¿Es mejor ducharse por la mañana o por la noche?

Todos tenemos nuestros rituales cotidianos que nos ayudan a completar con eficacia esas tareas que tenemos que cumplir cada día, y una vez que los instauramos, nos resistimos a cambiarlos.

Yo lo he hecho últimamente: he cambiado mi hora de la ducha, y he pasado de ducharme por las mañanas, nada más levantarme, a ducharme por las noches, poco antes de acostarme. Y ha sido una experiencia interesante. Esto es lo que he aprendido.

1. Damos por sentadas las duchas mañaneras

En el momento en que decidí ducharme una noche y así no tendría que ducharme por la mañana nada más levantarme, me sentí una revolucionaria. ¡Qué rebelde! En mi cabeza, las duchas por la mañana eran lo suyo, lo normal, lo único. Pero, ¡qué narices! ¡Desafiemos las reglas!

2. Cuesta vencer el cansancio…

Según mi experiencia hay dos tipos de personas: las que les cuesta despertarse por las mañanas y luego por la noche están muy espabiladas, y las que les ocurre todo lo contrario. Yo soy de las segundas y normalmente a las 11 de la noche soy un zombi. En esos momentos, meterse en la ducha requiere mucha voluntad, porque del cansancio solo quieres meterte en la cama y lo demás ya vendrá mañana.

3. ..pero merece la pena

Una vez bajo la ducha, el esfuerzo merece la pena. Quitarse el sudor, la guarrería y el cansancio con ducha calentita antes de sentarse a ver una peli en el sofá o meterse directamente en la cama es una experiencia casi religiosa, como cantaba Enrique Iglesias antes de molar.

4. Ojo si pretendes hacer algo después

Hablamos de sentarse en el sofá a ver una película… Algo que no he conseguido todavía. Entre el cansancio y la relajación que me aporta la ducha, ni mi cuerpo ni mi cerebro están por la labor de mantenerse despiertos cuando además se encuentran sentados (vale, más bien repanchingados) en una superficie cómoda y mullida. Mi récord hasta ahora han sido 45 minutos antes de quedarme dormida.

5. Ducha, pijama y sábanas limpias

No hay nada mejor en esta vida que la combinación de una ducha, un pijama limpio y estrenar sábanas recién puestas. Deja de buscarlo, porque no existe, créeme.

6. Por la mañana puedes dormir un poquito más

Ah, sí, sí que lo hay: poder darle 10 o 15 minutos más al despertador por las mañanas porque ya no tienes que ducharte. Si tienes el pelo largo y lavártelo te lleva un rato, puedes estirar el sueño incluso más tiempo. ¿No es maravilloso?

7. También tiene sus inconvenientes

Un problema que no he conseguido terminar de apañar es precisamente el del pelo. Yo tengo el pelo largo y necesito un rato para lavarlo y, sobre todo, secarlo, ya que en invierno sobre todo salir a la calle o dormir con el pelo mojado es el equivalente de un resfriado seguro.
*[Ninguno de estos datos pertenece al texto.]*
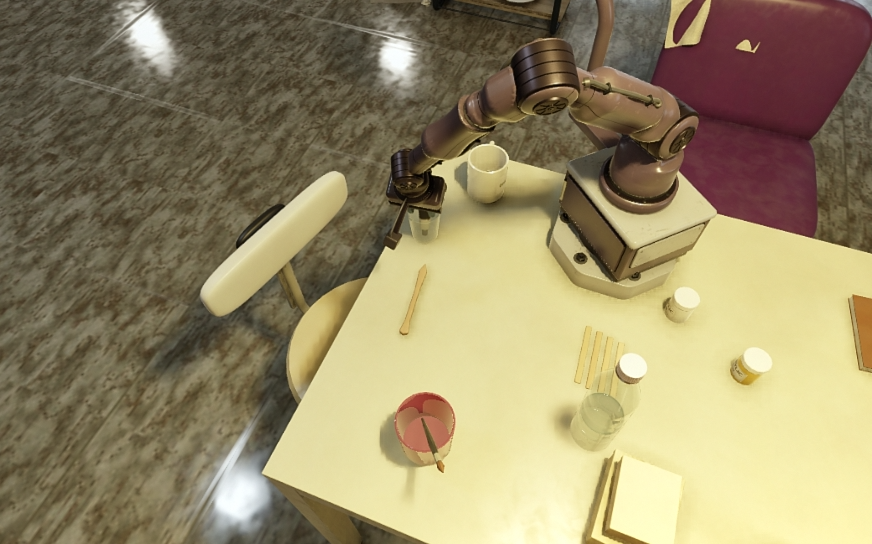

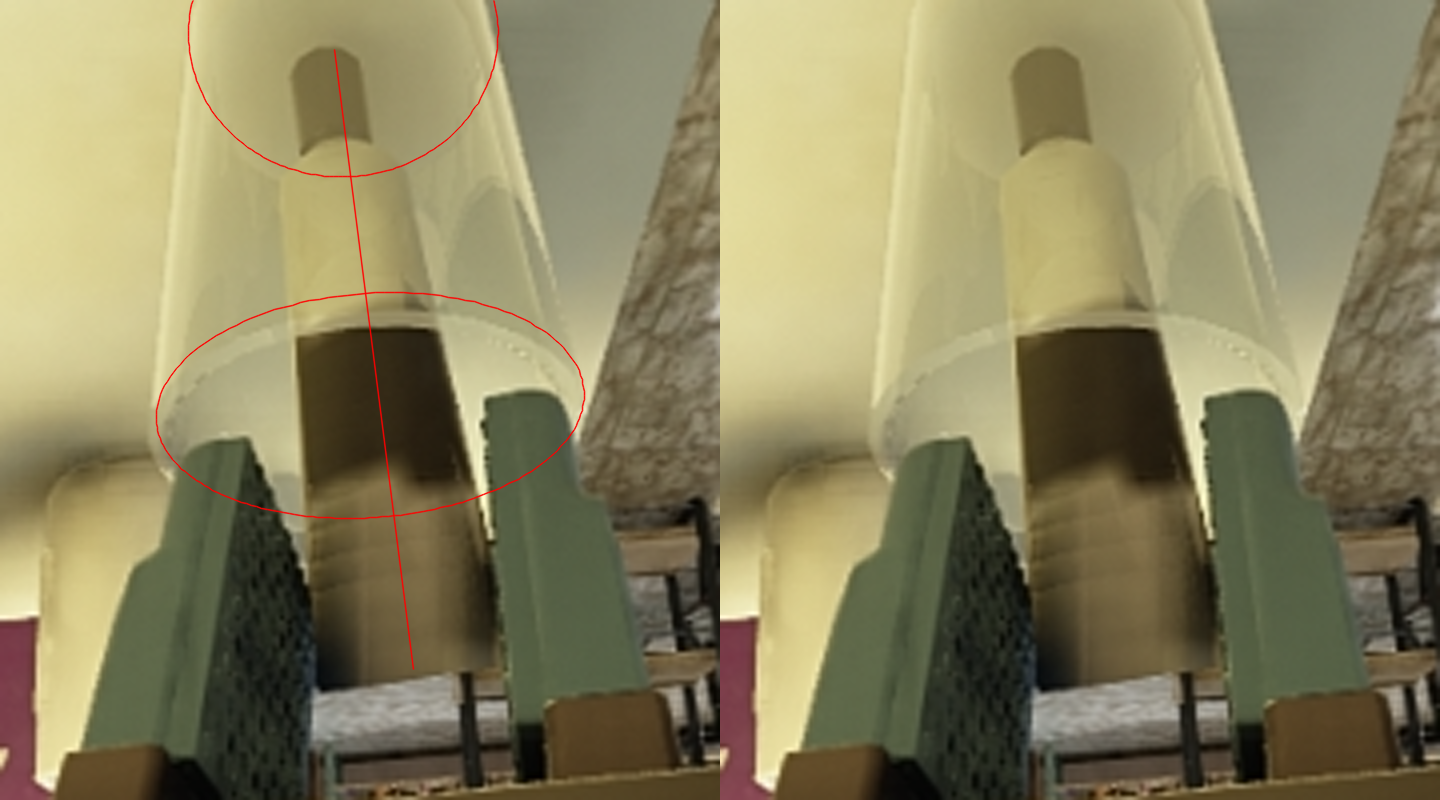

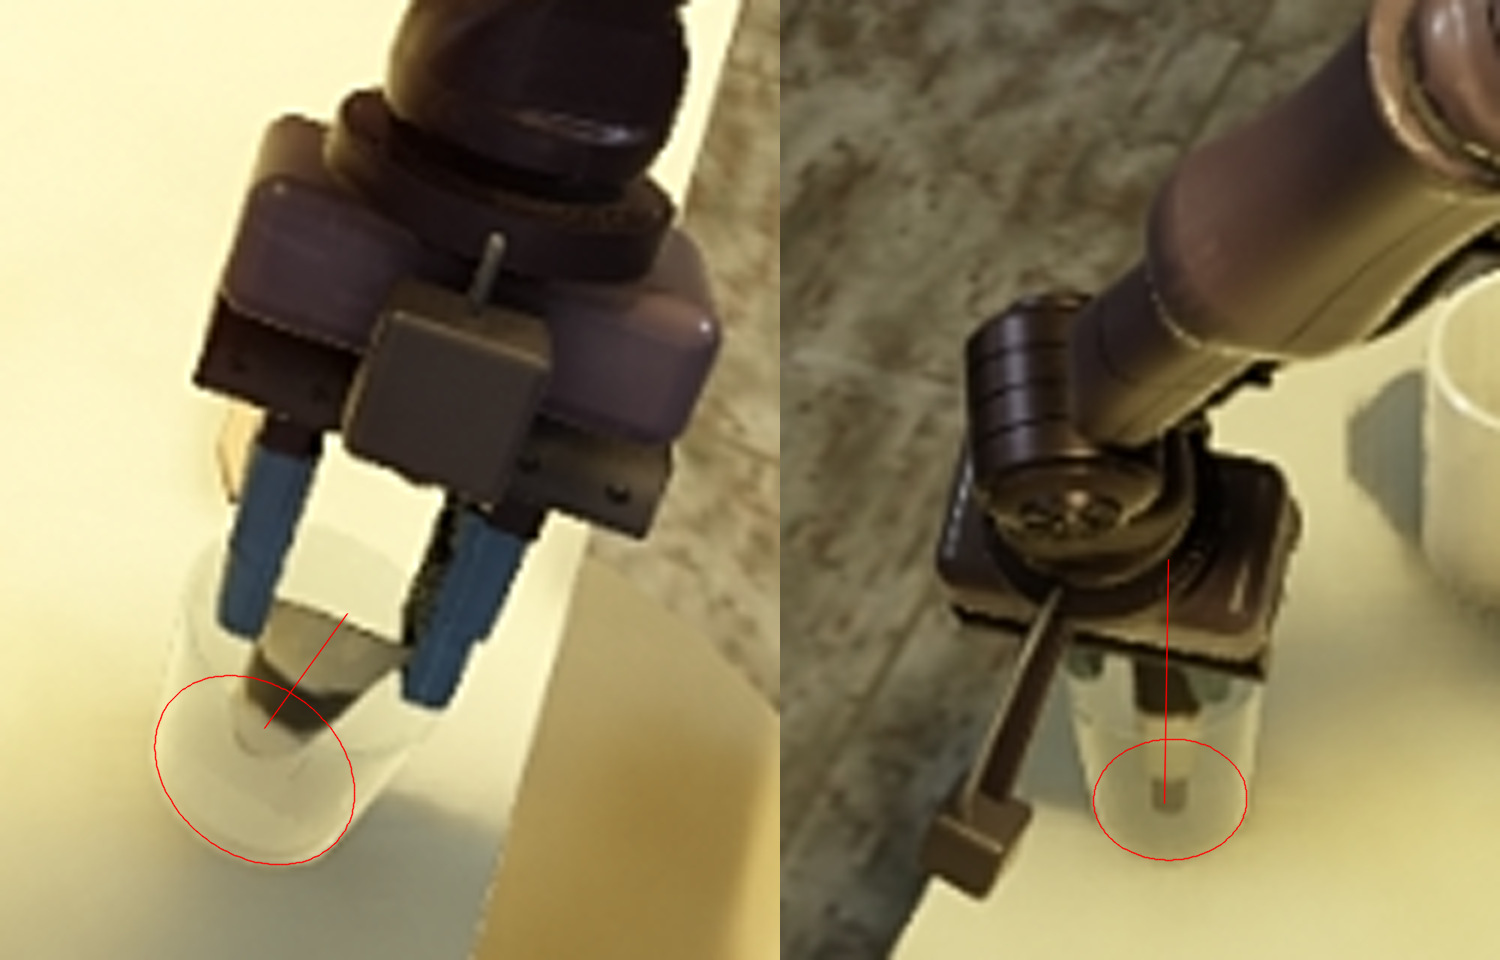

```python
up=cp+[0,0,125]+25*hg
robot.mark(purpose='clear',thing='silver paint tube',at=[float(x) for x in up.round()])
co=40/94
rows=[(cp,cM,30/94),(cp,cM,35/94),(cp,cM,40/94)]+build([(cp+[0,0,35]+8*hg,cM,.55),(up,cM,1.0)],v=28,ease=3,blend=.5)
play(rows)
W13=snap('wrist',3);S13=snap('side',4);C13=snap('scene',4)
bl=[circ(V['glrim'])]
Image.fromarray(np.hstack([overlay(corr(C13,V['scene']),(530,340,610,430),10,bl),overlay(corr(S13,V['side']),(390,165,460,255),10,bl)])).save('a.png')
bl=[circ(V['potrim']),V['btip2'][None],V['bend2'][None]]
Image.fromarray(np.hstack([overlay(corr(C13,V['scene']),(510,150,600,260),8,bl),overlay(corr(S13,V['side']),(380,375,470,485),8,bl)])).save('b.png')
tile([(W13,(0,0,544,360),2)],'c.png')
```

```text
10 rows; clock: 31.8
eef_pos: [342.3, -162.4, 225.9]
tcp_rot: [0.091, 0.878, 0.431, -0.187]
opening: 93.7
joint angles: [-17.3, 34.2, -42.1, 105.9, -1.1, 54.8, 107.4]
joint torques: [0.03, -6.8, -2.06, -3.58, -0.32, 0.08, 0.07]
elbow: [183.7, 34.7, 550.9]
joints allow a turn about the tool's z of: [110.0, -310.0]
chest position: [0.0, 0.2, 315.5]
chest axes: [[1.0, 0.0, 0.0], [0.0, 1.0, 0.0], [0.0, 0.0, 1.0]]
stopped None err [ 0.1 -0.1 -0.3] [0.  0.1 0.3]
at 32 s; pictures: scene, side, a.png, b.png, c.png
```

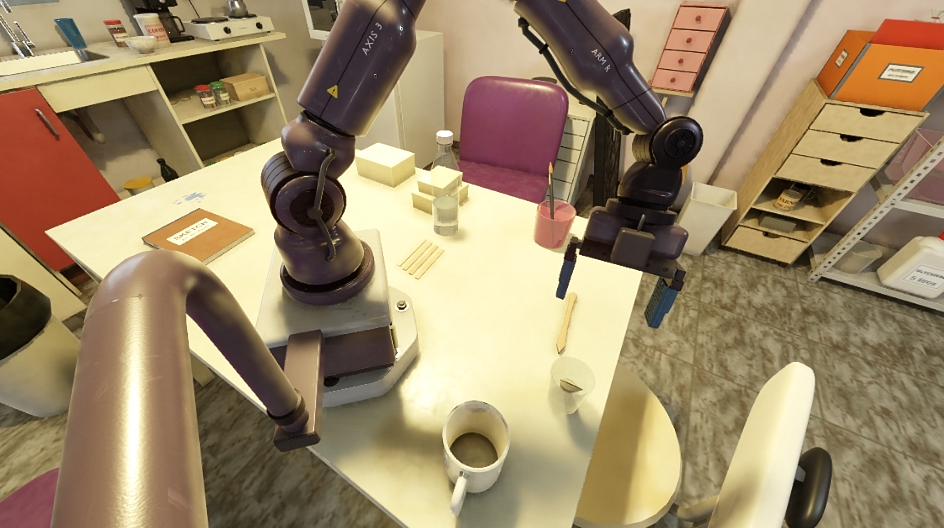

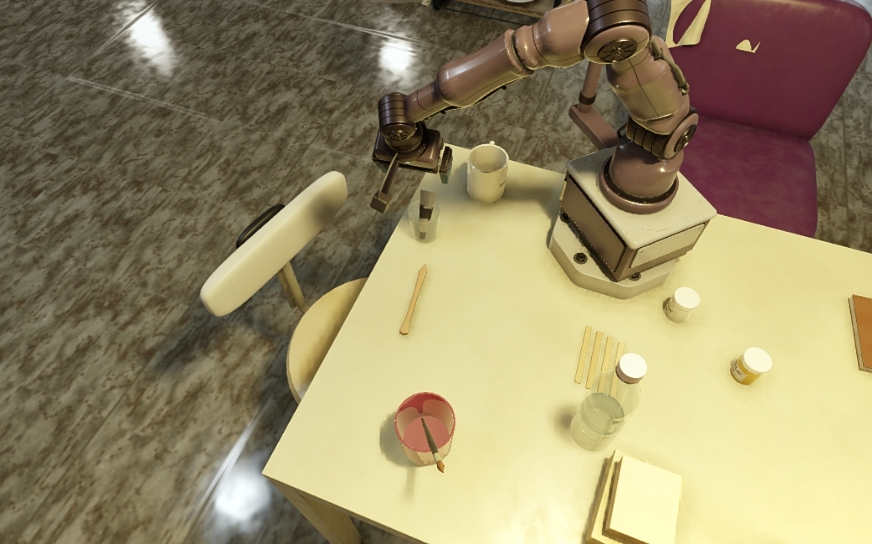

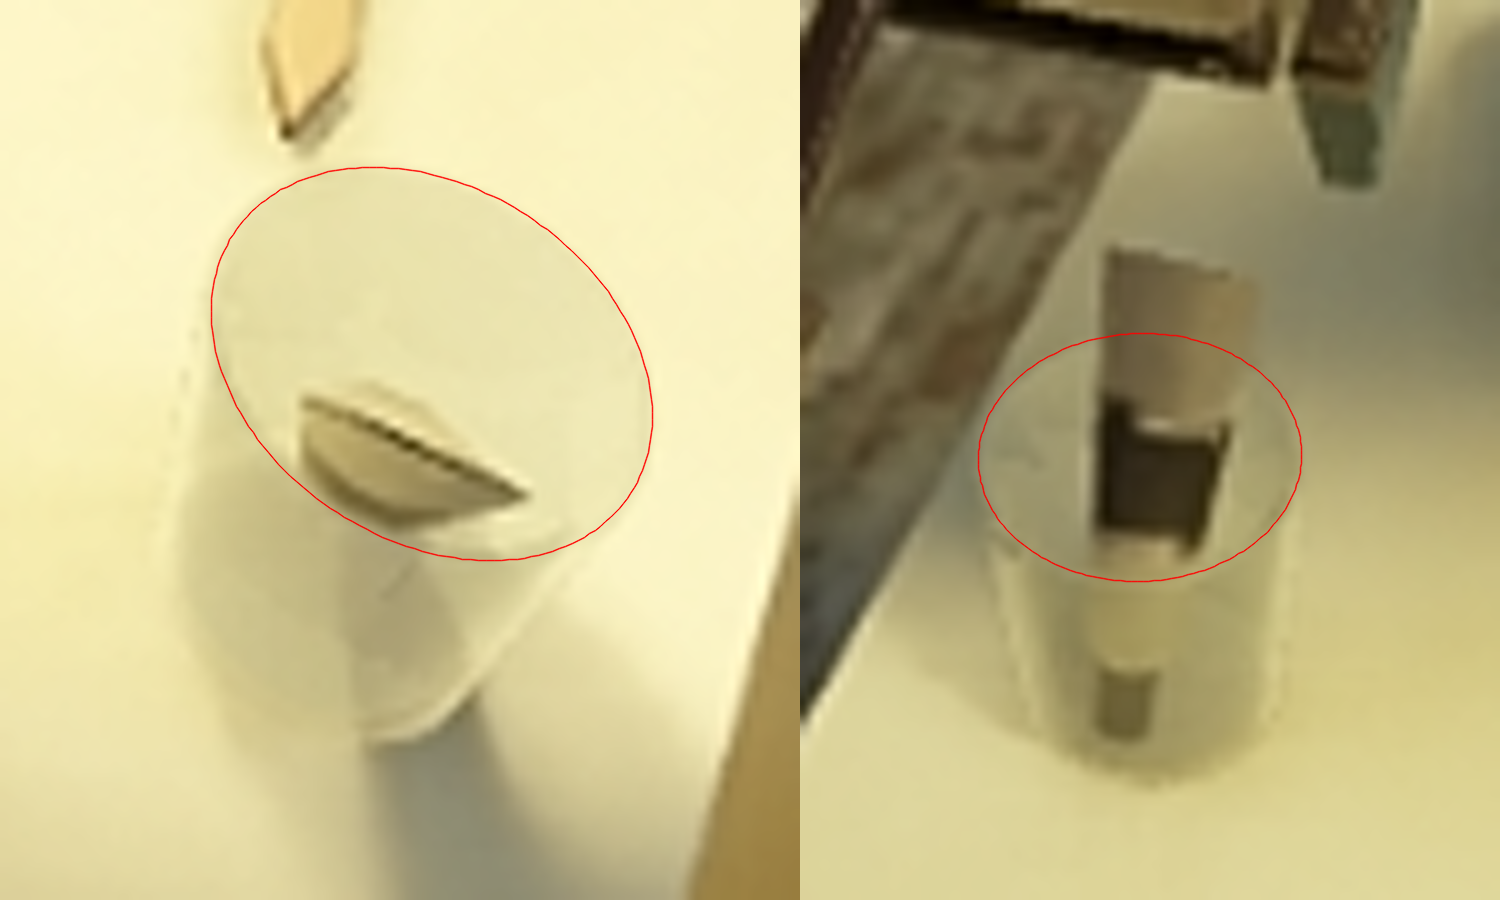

Esto me obligaba a madrugar más por las mañanas, pero con las duchas de por la noche me obliga a pasar un rato con el secador antes de acostarme, eliminando en parte el efecto relajante conseguido previamente. Como digo, aun no lo tengo resuelto. Se aceptan sugerencias.

8. ¿Y si sudas por las noches?

Probablemente esta nueva rutina no sea igual de apropiada durante todo el año: en verano, cuando el calor aprieta y las noches se pasan hecho una sopa, la ducha de por las mañanas quizá ya no sea opcional si no quieres ir todo el día con la sensación de seguir con el sudor y las sábanas pegadas. Disfrutaré el nuevo ritual mientras pueda.

9. El efecto despertar de la ducha

Alguien me ha preguntado si no echo de menos el efecto espabilador de una ducha por la mañana. La verdad es que no, pero probablemente eso tenga que ver con que ya amanezco bastante espabilada y con lavarme la cara y un buen desayuno tengo suficiente. Si no fuese así, quizá sí que lo echaría de menos.

En conclusión: ¿cómo no lo había probado antes?

No voy a decir que ducharme por las noches me haya cambiado la vida, pero sí me ha hecho estas últimas semanas mucho más agradables: me relaja antes de dormir y me deja dormir más por las mañanas. Mi único consejo es que lo pruebes unos días, aunque solo sea por darle un poquito de rebeldía a tu vida. Según mi experiencia, no te arrepentirás.